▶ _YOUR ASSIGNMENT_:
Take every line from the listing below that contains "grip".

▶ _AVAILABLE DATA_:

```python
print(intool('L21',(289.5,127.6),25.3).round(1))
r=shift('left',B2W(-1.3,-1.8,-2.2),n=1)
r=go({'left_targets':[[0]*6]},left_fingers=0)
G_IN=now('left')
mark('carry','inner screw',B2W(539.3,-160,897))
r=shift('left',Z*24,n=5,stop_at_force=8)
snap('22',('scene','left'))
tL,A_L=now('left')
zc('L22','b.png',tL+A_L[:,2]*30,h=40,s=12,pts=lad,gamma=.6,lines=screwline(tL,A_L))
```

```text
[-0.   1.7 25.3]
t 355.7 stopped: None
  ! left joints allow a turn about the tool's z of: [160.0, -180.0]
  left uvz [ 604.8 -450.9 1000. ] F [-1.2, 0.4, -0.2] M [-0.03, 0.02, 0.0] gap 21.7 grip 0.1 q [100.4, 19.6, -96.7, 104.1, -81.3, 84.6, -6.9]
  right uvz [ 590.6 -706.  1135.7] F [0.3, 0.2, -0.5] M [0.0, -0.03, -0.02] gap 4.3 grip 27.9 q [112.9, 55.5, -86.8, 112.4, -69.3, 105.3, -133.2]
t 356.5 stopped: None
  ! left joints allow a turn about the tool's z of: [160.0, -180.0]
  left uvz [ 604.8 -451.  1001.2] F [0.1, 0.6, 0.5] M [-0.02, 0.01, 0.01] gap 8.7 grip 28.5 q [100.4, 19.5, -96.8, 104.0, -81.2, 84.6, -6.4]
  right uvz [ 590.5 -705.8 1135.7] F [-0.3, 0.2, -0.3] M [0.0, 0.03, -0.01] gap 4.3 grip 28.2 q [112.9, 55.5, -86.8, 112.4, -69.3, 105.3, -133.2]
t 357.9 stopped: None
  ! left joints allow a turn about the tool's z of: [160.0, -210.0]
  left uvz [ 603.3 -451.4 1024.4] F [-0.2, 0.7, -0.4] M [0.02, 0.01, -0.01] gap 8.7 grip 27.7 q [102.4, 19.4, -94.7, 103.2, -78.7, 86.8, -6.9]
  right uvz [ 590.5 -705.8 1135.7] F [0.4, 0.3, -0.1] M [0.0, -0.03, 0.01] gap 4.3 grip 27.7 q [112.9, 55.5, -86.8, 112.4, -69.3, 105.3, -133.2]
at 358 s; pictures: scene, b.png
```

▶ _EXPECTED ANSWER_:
  left uvz [ 604.8 -450.9 1000. ] F [-1.2, 0.4, -0.2] M [-0.03, 0.02, 0.0] gap 21.7 grip 0.1 q [100.4, 19.6, -96.7, 104.1, -81.3, 84.6, -6.9]
  right uvz [ 590.6 -706.  1135.7] F [0.3, 0.2, -0.5] M [0.0, -0.03, -0.02] gap 4.3 grip 27.9 q [112.9, 55.5, -86.8, 112.4, -69.3, 105.3, -133.2]
  left uvz [ 604.8 -451.  1001.2] F [0.1, 0.6, 0.5] M [-0.02, 0.01, 0.01] gap 8.7 grip 28.5 q [100.4, 19.5, -96.8, 104.0, -81.2, 84.6, -6.4]
  right uvz [ 590.5 -705.8 1135.7] F [-0.3, 0.2, -0.3] M [0.0, 0.03, -0.01] gap 4.3 grip 28.2 q [112.9, 55.5, -86.8, 112.4, -69.3, 105.3, -133.2]
  left uvz [ 603.3 -451.4 1024.4] F [-0.2, 0.7, -0.4] M [0.02, 0.01, -0.01] gap 8.7 grip 27.7 q [102.4, 19.4, -94.7, 103.2, -78.7, 86.8, -6.9]
  right uvz [ 590.5 -705.8 1135.7] F [0.4, 0.3, -0.1] M [0.0, -0.03, 0.01] gap 4.3 grip 27.7 q [112.9, 55.5, -86.8, 112.4, -69.3, 105.3, -133.2]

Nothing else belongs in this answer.